Bunlar yaşanırken AKP’de ve Kürt Özgürlük Hareketi’nde iki büyük dönüşüm yaşanmaktaydı. AKP iktidarı özgürlüklere saldırdıkça kaçınılmaz bir şekilde faşizme evrimleşiyordu. “Başkanlık sistemi” bunun siyasal adı oldu. Böylece cumhuriyet tarihinde ilk defa askeri darbeler dışında sivil bir faşizm örgütlenmeye başlandı. Bu siyasal olarak yeni bir durumdu. AKP’nin zaten demokrasi ile arası hiçbir zaman iyi olmamıştı. Ülke özgürlüğe doğru bir hamle yapınca AKP ve devlet faşizme doğru yol aldılar.
Öte yandan Kürt Özgürlük Hareketi, Suriye ve Irak iç savaşlarında yeni roller üstlenerek ve IŞİD’in katliamlarına karşı durarak bir insanlık hareketi olduğunu gösterdi. Rojava, bütün eksikliklerine rağmen özgürlüklerin yeşerdiği bir alan oldu. Kürt Özgürlük Hareketi bölge ölçüsünde demokrasi ve özgürlüklerin etkili gücü oldukça AKP ve devlet çılgınlaştı. Kürt Özgürlük Hareketi sadece bir ulusal hareketten öteye insanlık hareketi olduğunu ortaya koydukça AKP ve devlet insanlık dışı özelliklerini dehşet saçarak ortaya koydular.

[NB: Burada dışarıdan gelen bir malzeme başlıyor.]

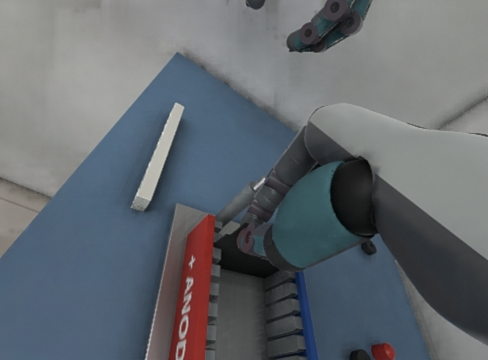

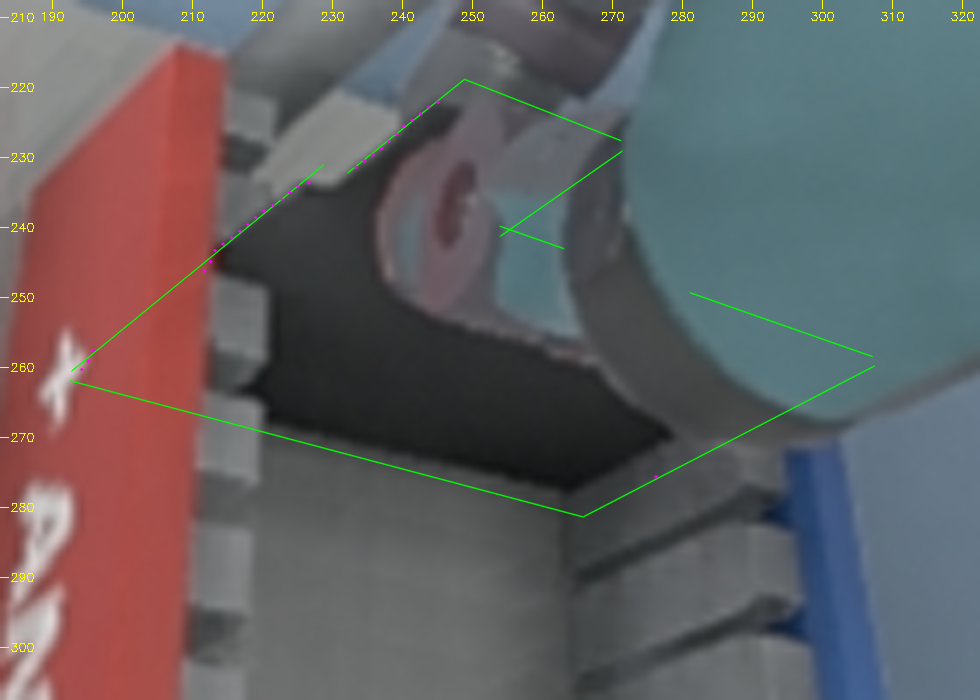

Yaşananlara sadece bomba gürültüleri ve dehşet saçan görüntüler arasından bakarsak gidilen yolu göremeyebiliriz. Son yaşananlar 90’larla çok kıyaslandı. Ancak kent savaşları başladığında ve hele devlet savaş alanından kendi öğretmenlerini dışarıya çağırdığı anda farklı bir sürece girilmişti. Türk devleti Kürt coğrafyasını bir kez daha sömürgeleştirme yoluna çıkıyordu. Sadece bir güç gösterisinden öteye bölgede sömürge valilikleri inşa edilecekti.

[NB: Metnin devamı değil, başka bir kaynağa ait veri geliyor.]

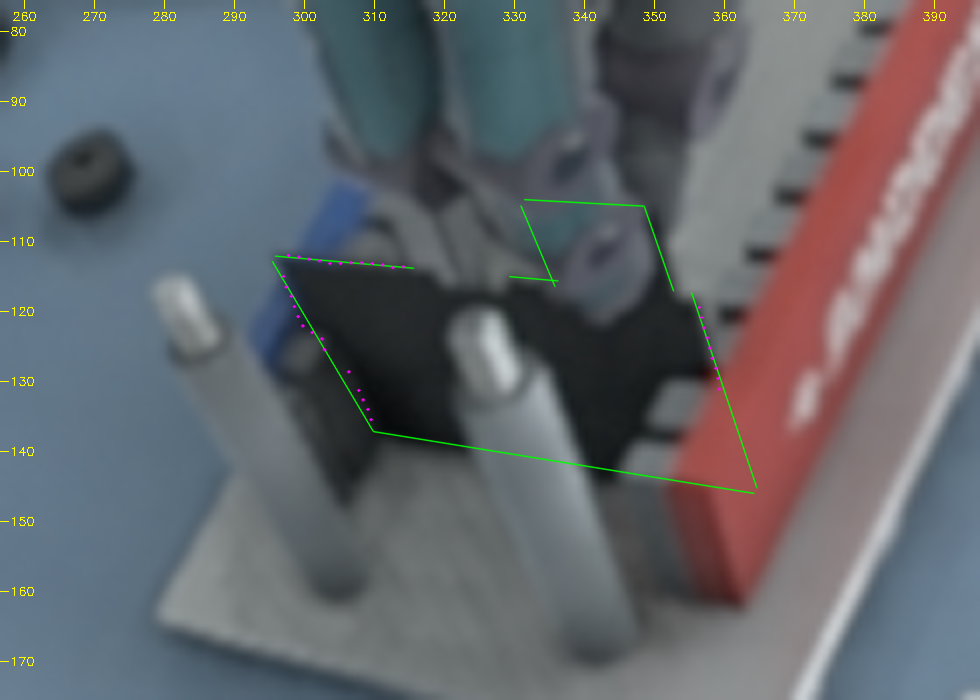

Katliamlardan sonra Cizre ve Sur’da tel örgüler ve duvarlar örülüyor. Devletin hedefi bellidir, otuz yıldır baş edemediği son “Kürt isyanını” bastırmaktır. Günümüz bölge ve ülke koşullarında bunun sadece Kürt coğrafyasına hapsedilen bir savaşla gerçekleştirilmesi mümkün değildir. O nedenle “başkanlık sistemi” adı altında tüm ülkede faşizm inşa edilecektir. Bu gidişe tüm ülkenin ayağa kalkması gerekiyor. Bunun derin sancıları yaşanmasına rağmen hala siyasal ortam kabus gibi bilinçlere çökmektedir. Ancak bu gidişin bir sınırı olmalıdır. Ve bu sınıra gelip dayandık!
Bunu Cemil Bayık birkaç gün önce BBC’ye verdiği röportajda ifade etmiştir:
“Erdoğan bizi yenerse, Türkiye’de demokrasi isteyen herkesi mağlup edebilir… Onun rüyalarının gerçeğe dönüşmesinin önündeki en büyük engel biziz… Erdoğan ve AKP devrilmedikçe, Türkiye asla demokratik bir ülke olamaz.

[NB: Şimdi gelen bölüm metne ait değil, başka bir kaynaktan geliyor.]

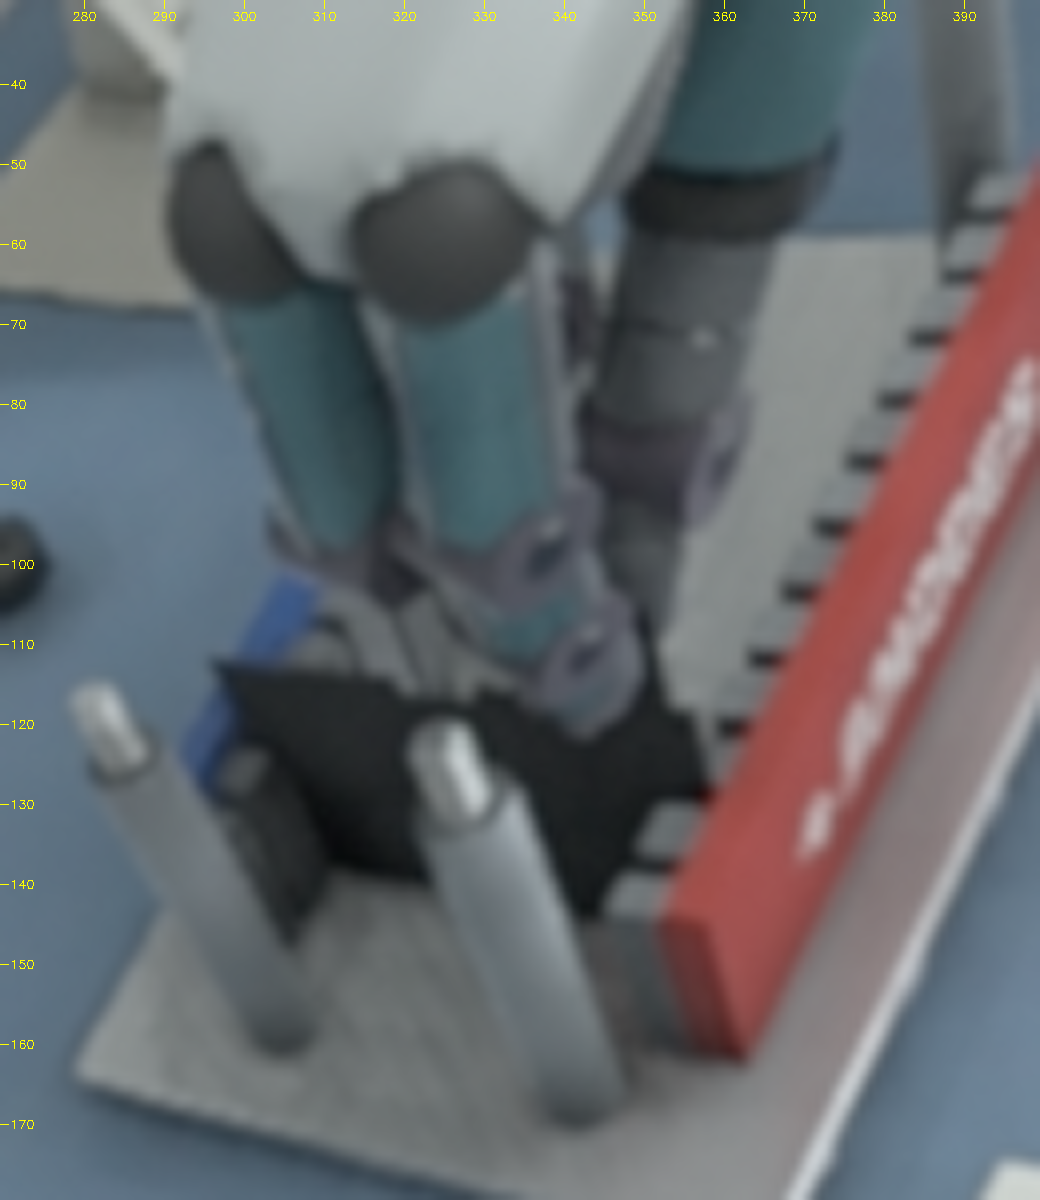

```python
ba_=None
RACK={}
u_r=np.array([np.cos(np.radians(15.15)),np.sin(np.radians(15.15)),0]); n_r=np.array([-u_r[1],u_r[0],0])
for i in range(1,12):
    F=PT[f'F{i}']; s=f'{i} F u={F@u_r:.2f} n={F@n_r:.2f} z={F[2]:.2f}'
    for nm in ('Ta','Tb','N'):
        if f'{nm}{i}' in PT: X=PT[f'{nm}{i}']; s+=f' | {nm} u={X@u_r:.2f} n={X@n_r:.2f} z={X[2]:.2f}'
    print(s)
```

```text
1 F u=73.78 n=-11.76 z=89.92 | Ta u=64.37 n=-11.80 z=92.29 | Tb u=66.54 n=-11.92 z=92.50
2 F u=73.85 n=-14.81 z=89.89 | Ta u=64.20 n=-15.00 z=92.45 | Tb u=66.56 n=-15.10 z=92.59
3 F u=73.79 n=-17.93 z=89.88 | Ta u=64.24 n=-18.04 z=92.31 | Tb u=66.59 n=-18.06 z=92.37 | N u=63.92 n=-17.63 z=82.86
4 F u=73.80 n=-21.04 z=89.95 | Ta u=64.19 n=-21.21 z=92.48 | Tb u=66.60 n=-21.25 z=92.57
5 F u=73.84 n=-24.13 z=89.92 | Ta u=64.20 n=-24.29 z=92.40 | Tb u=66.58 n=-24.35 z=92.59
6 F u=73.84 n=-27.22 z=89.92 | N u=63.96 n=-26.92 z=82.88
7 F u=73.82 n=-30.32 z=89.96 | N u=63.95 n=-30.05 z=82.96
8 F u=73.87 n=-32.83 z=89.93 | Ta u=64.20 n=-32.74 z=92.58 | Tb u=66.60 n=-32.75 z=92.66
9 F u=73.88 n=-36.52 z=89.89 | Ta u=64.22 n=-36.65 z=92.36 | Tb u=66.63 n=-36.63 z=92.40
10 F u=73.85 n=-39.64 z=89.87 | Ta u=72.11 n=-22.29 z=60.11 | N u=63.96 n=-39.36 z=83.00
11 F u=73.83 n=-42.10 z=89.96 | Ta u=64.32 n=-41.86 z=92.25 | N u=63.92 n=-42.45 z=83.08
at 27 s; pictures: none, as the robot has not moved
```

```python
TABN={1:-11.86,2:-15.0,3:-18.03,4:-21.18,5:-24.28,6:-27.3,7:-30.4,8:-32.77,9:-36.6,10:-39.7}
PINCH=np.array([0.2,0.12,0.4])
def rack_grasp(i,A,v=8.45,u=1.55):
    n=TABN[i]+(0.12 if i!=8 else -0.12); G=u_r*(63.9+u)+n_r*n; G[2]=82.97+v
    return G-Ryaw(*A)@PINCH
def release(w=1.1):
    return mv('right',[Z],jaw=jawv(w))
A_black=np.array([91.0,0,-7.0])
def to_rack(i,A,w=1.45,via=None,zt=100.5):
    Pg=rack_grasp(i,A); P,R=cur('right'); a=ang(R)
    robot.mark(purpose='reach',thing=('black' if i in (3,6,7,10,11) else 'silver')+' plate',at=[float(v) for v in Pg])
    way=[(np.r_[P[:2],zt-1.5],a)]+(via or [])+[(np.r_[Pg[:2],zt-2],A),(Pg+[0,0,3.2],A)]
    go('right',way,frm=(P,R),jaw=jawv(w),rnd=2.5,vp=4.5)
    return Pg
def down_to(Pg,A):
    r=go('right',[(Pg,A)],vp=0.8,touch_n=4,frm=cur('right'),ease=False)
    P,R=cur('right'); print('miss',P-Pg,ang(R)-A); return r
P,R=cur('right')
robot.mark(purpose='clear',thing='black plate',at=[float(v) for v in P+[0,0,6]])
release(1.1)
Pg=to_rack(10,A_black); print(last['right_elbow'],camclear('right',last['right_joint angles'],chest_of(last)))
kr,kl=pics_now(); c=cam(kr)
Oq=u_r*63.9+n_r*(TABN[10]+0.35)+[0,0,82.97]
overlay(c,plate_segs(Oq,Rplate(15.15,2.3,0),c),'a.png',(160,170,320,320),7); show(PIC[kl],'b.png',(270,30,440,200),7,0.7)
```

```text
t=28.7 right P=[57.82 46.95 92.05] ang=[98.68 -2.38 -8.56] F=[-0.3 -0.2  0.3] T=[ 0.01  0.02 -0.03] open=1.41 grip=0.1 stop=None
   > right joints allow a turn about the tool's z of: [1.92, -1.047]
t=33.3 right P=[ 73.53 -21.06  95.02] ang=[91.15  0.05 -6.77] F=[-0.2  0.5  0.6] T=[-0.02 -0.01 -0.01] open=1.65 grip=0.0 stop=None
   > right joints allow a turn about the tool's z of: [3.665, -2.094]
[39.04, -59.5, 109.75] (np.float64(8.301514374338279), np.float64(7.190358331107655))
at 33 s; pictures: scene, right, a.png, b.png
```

“Kısa bir süre öncesine dek Türk ordusu ile savaş sadece dağlardaydı. Daha sonra kasabalara ve kentlere de taştı. Artık her yerde olacak.” (T24)
Savaş artık “her yerde olacak”tır. Gelişmeler, 1950-60’lardaki Cezayir Bağımsızlık Savaşı günlerini hatırlatıyor. Korkunç savaşa Fransız halkı yıllarca suskun kalmıştı. Ancak savaş bir noktada Fransa’nın kalbine, Paris’e taşındı. Acılar, gözyaşları…
Ülke bu günlere girmiştir. Yeni bir savaş dönemi, yeni bir bilinç ve davranış gerektiriyor.